The cystic fibrosis transmembrane conductance regulator (CFTR) is a significant modulator of cerebrovascular reactivity; the loss of CFTR function enhances myogenic vasoconstriction.
Heart failure and subarachnoid hemorrhage downregulate cerebrovascular CFTR protein expression; this leads to enhanced cerebral artery vasoconstriction, reduced cerebral perfusion, neuronal injury, and ultimately, neurologic deficits.
CFTR therapeutics that maintain CFTR expression normalize the perfusion deficits, reduce neuronal injury, and improve neurologic function in these pathological settings.

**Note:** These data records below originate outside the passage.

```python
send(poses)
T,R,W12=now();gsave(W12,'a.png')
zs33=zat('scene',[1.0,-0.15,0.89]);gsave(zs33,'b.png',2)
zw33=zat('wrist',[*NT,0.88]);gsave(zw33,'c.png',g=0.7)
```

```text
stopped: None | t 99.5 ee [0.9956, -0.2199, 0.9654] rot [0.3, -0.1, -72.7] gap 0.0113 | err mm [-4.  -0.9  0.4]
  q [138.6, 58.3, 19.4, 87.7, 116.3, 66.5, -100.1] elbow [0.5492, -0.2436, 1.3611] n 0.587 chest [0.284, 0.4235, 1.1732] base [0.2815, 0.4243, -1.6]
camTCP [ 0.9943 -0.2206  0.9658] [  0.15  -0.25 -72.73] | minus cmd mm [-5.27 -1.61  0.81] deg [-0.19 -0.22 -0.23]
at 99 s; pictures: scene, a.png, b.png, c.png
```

Heart failure (HF) and subarachnoid hemorrhage (SAH) chronically reduce cerebral perfusion, which negatively affects clinical outcome. This work demonstrates a strong relationship between cerebral artery cystic fibrosis transmembrane conductance regulator (CFTR) expression and altered cerebrovascular reactivity in HF and SAH. In HF and SAH, CFTR corrector compounds (C18 or lumacaftor) normalize pathological alterations in cerebral artery CFTR expression, vascular reactivity, and cerebral perfusion, without affecting systemic hemodynamic parameters. This normalization correlates with reduced neuronal injury. Therefore, CFTR therapeutics have emerged as valuable clinical tools to manage cerebrovascular dysfunction, impaired cerebral perfusion, and neuronal injury.